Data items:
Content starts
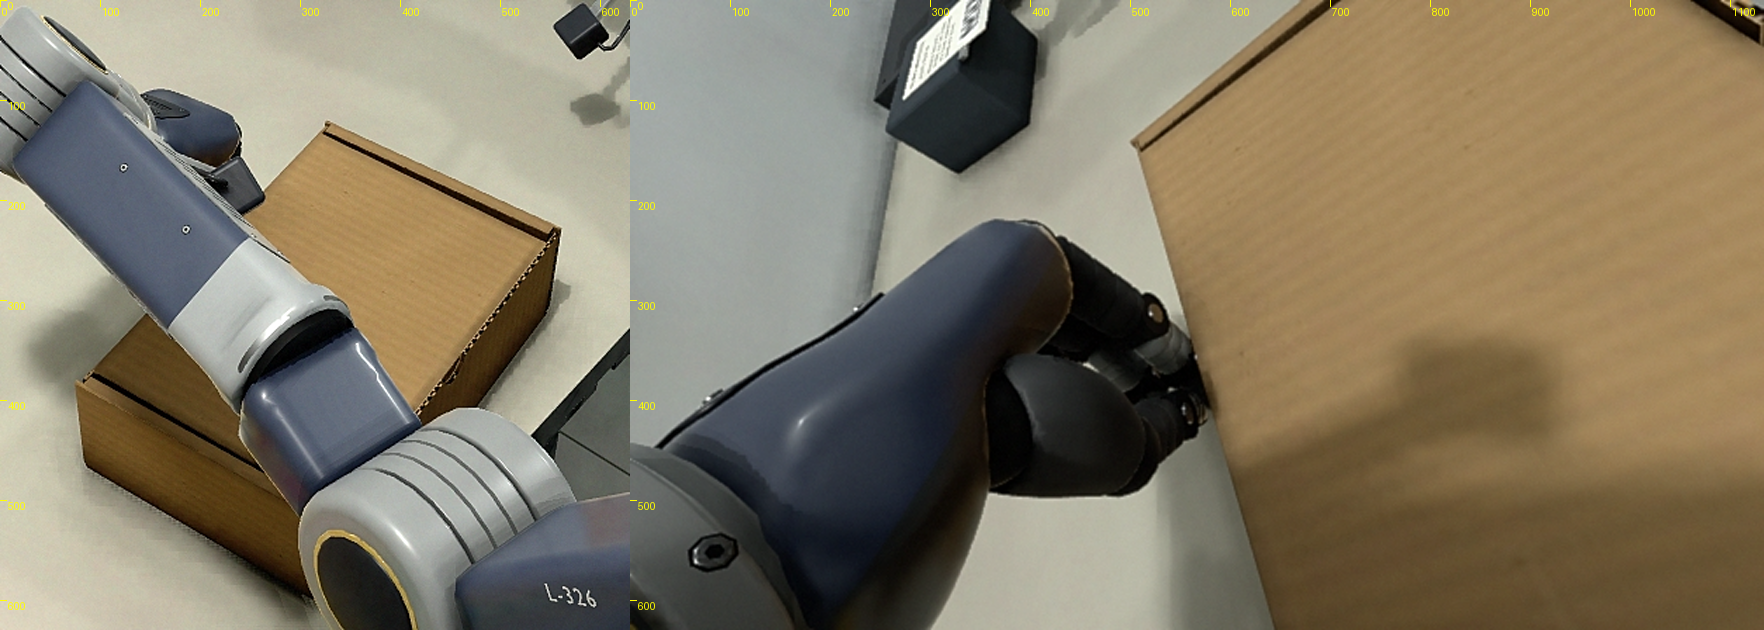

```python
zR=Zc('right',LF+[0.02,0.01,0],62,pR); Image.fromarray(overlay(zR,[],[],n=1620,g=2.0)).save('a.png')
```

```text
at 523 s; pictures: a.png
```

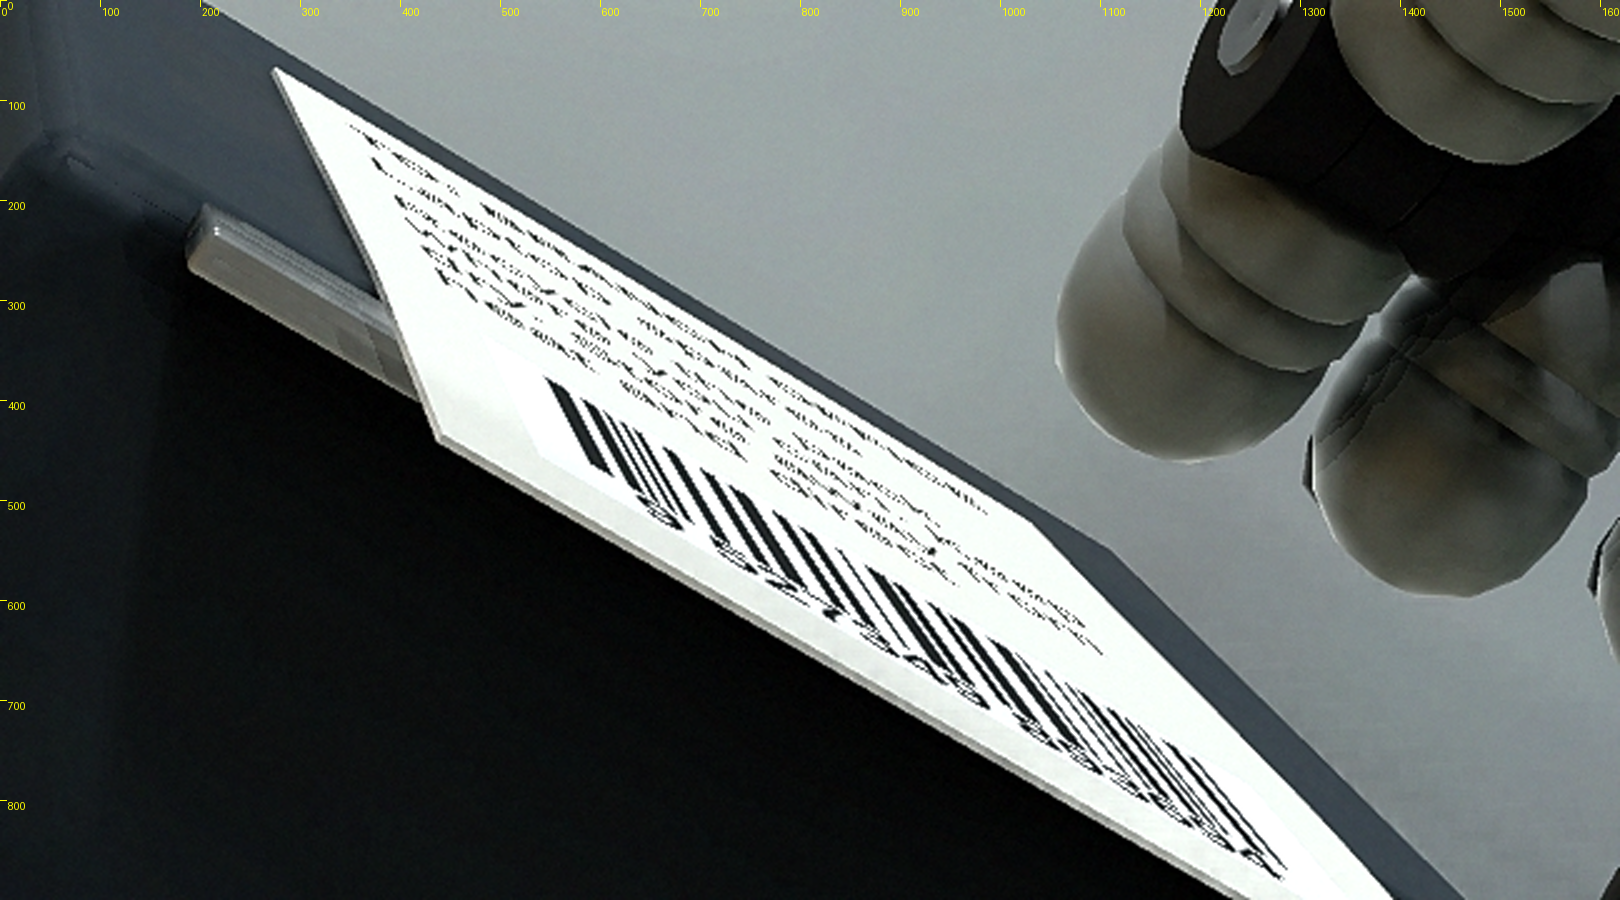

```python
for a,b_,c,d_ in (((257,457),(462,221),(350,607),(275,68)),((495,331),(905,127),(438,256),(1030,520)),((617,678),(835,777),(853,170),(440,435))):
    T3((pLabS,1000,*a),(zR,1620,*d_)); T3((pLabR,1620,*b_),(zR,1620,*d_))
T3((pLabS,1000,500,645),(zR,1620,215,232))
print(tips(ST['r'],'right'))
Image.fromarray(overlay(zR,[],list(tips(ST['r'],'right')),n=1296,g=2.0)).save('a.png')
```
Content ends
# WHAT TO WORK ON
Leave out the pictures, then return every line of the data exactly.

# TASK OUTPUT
```python
zR=Zc('right',LF+[0.02,0.01,0],62,pR); Image.fromarray(overlay(zR,[],[],n=1620,g=2.0)).save('a.png')
```

```text
at 523 s; pictures: a.png
```


```python
for a,b_,c,d_ in (((257,457),(462,221),(350,607),(275,68)),((495,331),(905,127),(438,256),(1030,520)),((617,678),(835,777),(853,170),(440,435))):
    T3((pLabS,1000,*a),(zR,1620,*d_)); T3((pLabR,1620,*b_),(zR,1620,*d_))
T3((pLabS,1000,500,645),(zR,1620,215,232))
print(tips(ST['r'],'right'))
Image.fromarray(overlay(zR,[],list(tips(ST['r'],'right')),n=1296,g=2.0)).save('a.png')
```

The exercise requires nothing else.